You can basically chaulk that up to...
https://dynomapper.com/blog/514-online-captcha-solving-services-and-available-captcha-types
https://github.com/imagetyperz-api/imagetyperz-api-nodejs
https://github.com/bestcaptchasolver/bestcaptchasolver-php
The list goes on and on but I think you get the idea.
Your going to want to stack methods of spam prevention that don't annoy real users.
https://www.lifewire.com/solutions-to-protect-web-forms-from-spam-3467469
Good list there, my personal goto has always been honeypots, just a hidden field that looks and feels like a real field, but if someone fills it out you immediately know its a bot. Maybe throw it 9999px of the page to the right, but to a bot they still see it right under the other fields in your code.
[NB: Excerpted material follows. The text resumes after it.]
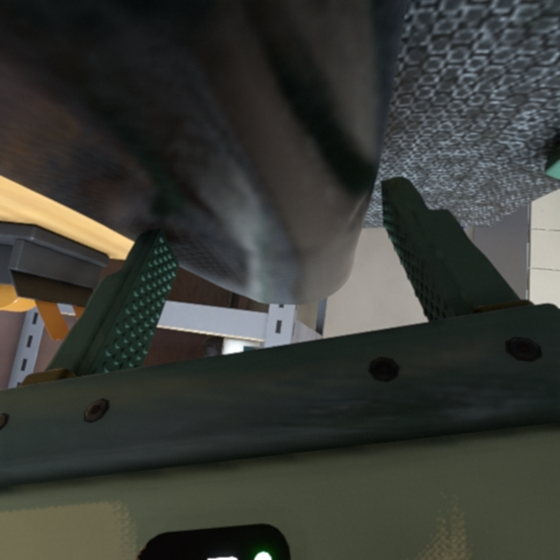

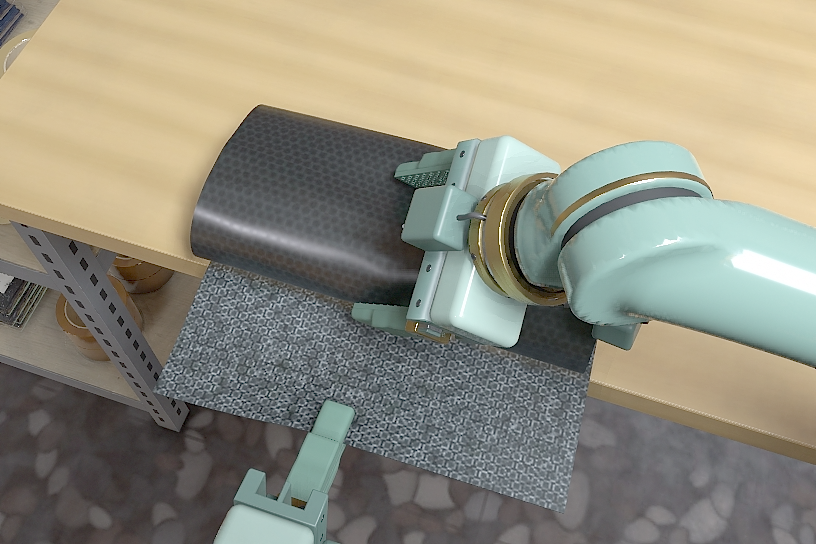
Also if you are bored and have a bit of time and another great way of banning most of the current active botnets from your site, or maybe setting up a seperate site on the same hosting provider just to harvest all the active IPs of botnets trolling your hosting providers IP range.
Make a robots.txt file like this
User-agent: *
Disallow: /secret/
Any honest bot like google bot won't follow the path to /secret/ on your domain, but let me tell you that if its a bot you do not want on your site one of the first things its going to be programmed to do is check files like this for queues on where the paths on your site are, especially private ones.
Then just set up a script to automatically IP ban all traffic to /secret
Now odviously this is doing to end up banning some legit people who end up using the IP after the bot etc, etc. But honestly tell me it doesn't sound like a fun idea.